Nous rentrons au bateau pour nous préparer à partir, Pierre et Jay vont ouvrir des noix de coco sur la plage pendant que je prépare le repas. Nos voisins arrivent et me demande si j’ai encore de la place dans mon congélateur car ils ont attrapé une cigale de mer et n’ont pas de place. Super! Je la prends et leurs offre de la citrouille et un chou que j’ai à bord. Ils en sont ravis. À leur retour Je fais croire à Jay et Pierre que je suis aller pêcher et que j’ai attrapé la cigale. Il me regarde perplexe et ne savent pas trop s’ils doivent me croire malgré devant le fait accompli. Je leur avoue finalement que c’est un cadeau de nos voisins, « Beans » le nom du bateau, ils m’ont aussi offert des colliers fabriqués avec des « Beans » des îles.

Rudder Cut était déjà une de mes escales préférées et elle ne l’est que plus encore.

 

Little Farmer à Black Point


Dimanche 18 février.

Nous nous préparons à partir ce matin, Pierre réalise qu'il a oublié la ligne à l'eau hier. On met un petit morceau de calmar sur un hameçon qu'on laisse pendre derrière le bateau. On prends toutes sortes de prises de cette façon. Entre autre des snappers et du Chub. On rentre la ligne et quelle ne fût pas notre surprise de voir un Grunt qui s'y est pris durant la nuit. HOouuuuuuu! ça sera bon à l'apéro de ce soir. Fantastique! Bien que j'affectionne le goût fins des filets de la délicate chaire des "Lion Fish", tout autre poisson est bienvenue dans mon assiette.

Nous levons l'ancre à 8h15. Nous faisons un arrêt à Little Farmer afin d'y faire le plein d'eau qui est gratuite au Government dock. Une petite sièste comblera le début de l'après-midi. Nous repartons à 15h00 pour nous diriger à Black point. 
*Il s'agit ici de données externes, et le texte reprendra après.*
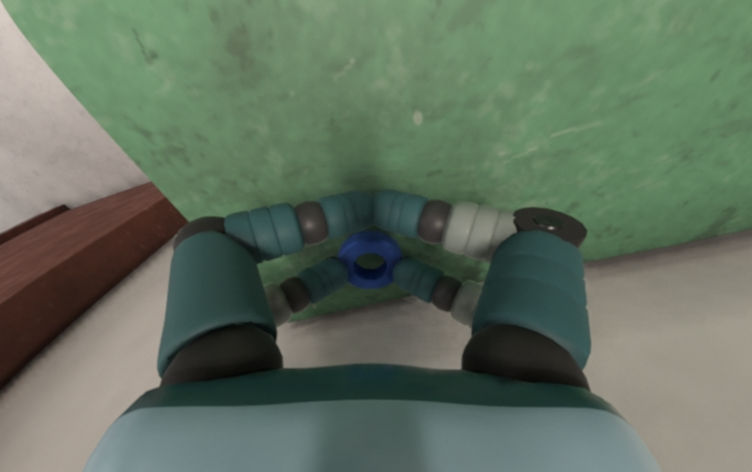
Il fait beau et chaud, nous naviguons à l'intérieur des îles, l’eau est d’un turquoise claire et le vent souffle délicatement du sud-ouest, à peine 10 nœuds. Presque température du corps, ce vent chaud nous caresse doucement la peau au passage pour ensuite faire gonfler le génois qui est tout déployé. Nous glissons doucement sans vague sur cette mer d’émeraude qui scintille comme un bijou sous les rayons d’un soleil radieux. On distingue l’ombre du bateau, celui-ci se dessine très nettement sur le fond de sable blanc sous la surface de l’eau qui est de 10 à 15 pieds de profondeur. 
 
C’est si paisible et doux comme navigation qu’on dirait que le temps s’est arrêté. Il règne un calme apaisant avec comme musique de fond le clapotis de l’eau qui se fend sur l'étrave du bateau à notre passage. Jeremy se demande si on avance bel et bien tellement le bateau reste stable et droit, on a l'impression de flotter. La vitesse n’est que de 3-4 nœuds mais nous ne sommes pas pressés. Quel beau moment à savourer sous ce ciel bleu clair au milieu du paradis.


Nous arrivons à Black point et y passerons la nuit.